Question

Find the median of the following data distribution.
$\begin{array}{ccccccccc}Marksobtained& 20& 29& 28& 33& 42& 38& 43& 25\\ Numberofstudents& 6& 28& 24& 15& 2& 4& 1& 20\end{array}$

• A. 28.5
• B. 29
• C. 30
• D. 40

Answer 1

The correct option is A 28.5

$\begin{array}{cc}\text{Marks obtained}& \text{Number of students(Frequency)}\\ 20& 6\\ 25& 20\\ 28& 24\\ 29& 28\\ 33& 15\\ 38& 4\\ 42& 2\\ 43& 1\\ Total& 100\end{array}$
As visible in the table above, first we arrange the marks in ascending order and prepare a frequency table.
Then the cumulative frequency table is prepared by adding all the previous frequencies to the frequency of the corresponding class.
From the table, it is inferred that the sum of frequencies is 100.
Here n = 100, which is even.
So, the median will be the average of the $\frac{n}{2}th$ and the$(\frac{n}{2}+1)th$ observations, i.e., the 50th and 51st observations.

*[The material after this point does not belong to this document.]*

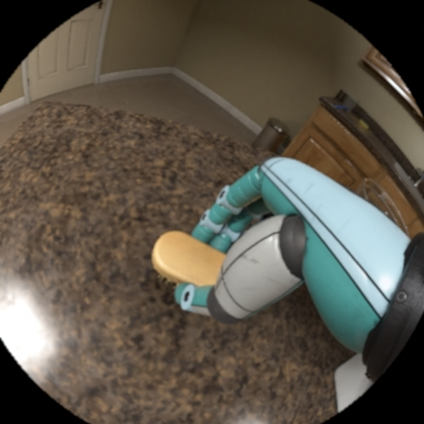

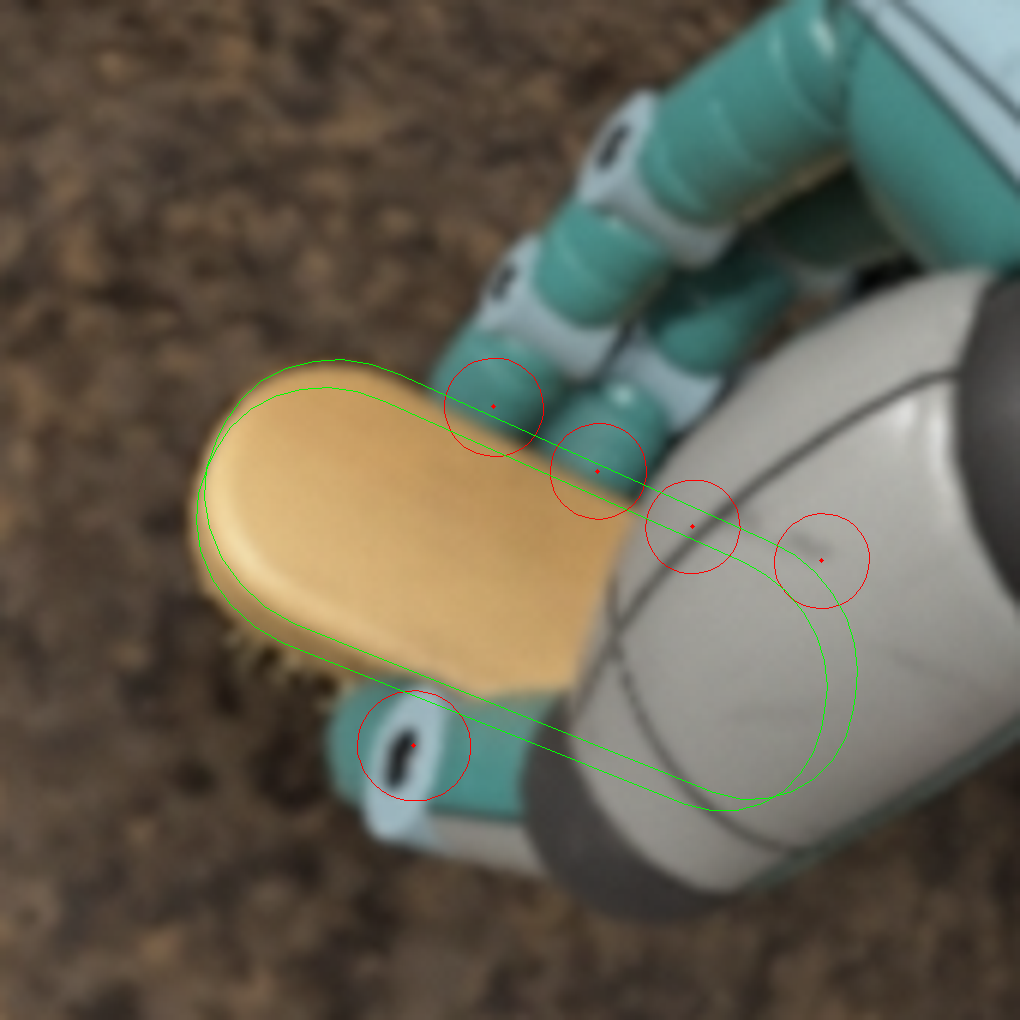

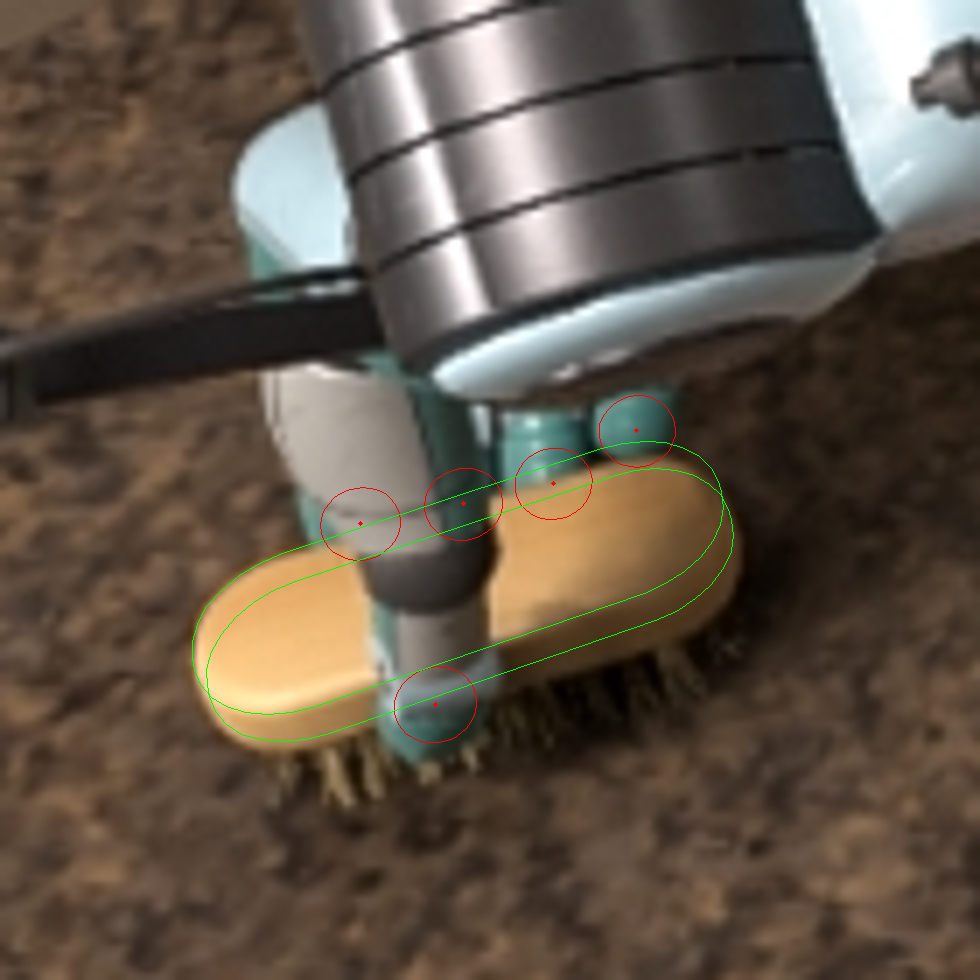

To find these observations, we proceed as follows:

$\begin{array}{cc}\text{Marks obtained}& \text{Number of students(Frequency)}\\ 20& 6\\ upto25& 6+20=26\\ upto28& 26+24=50\\ upto29& 50+28=78\\ upto33& 78+15=93\\ upto38& 93+4=97\\ upto42& 97+2=99\\ upto43& 99+1=100\end{array}$

We now add this table of information to the existing frequency table as
shown below.
$\begin{array}{ccc}\text{Marks obtained}& \text{Number of students(Frequency)}& \\ 20& 6& 6\\ 25& 20& 26\\ 28& 24& 50\\ 29& 28& 78\\ 33& 15& 93\\ 38& 4& 97\\ 42& 2& 99\\ 43& 1& 100\end{array}$

The above table will help us find the ${50}^{th}and{51}^{st}$ terms of distribution.
As the cumulative frequency gives the number of students who have scored less than or equal to a certain mark.
The 50th student according to cumulative frequency distribution has got 28 marks. The ${51}^{st}$ student has 29 marks.
Thus, the median terms are 28 and 29.
So, the median is the average of these terms = 28.5.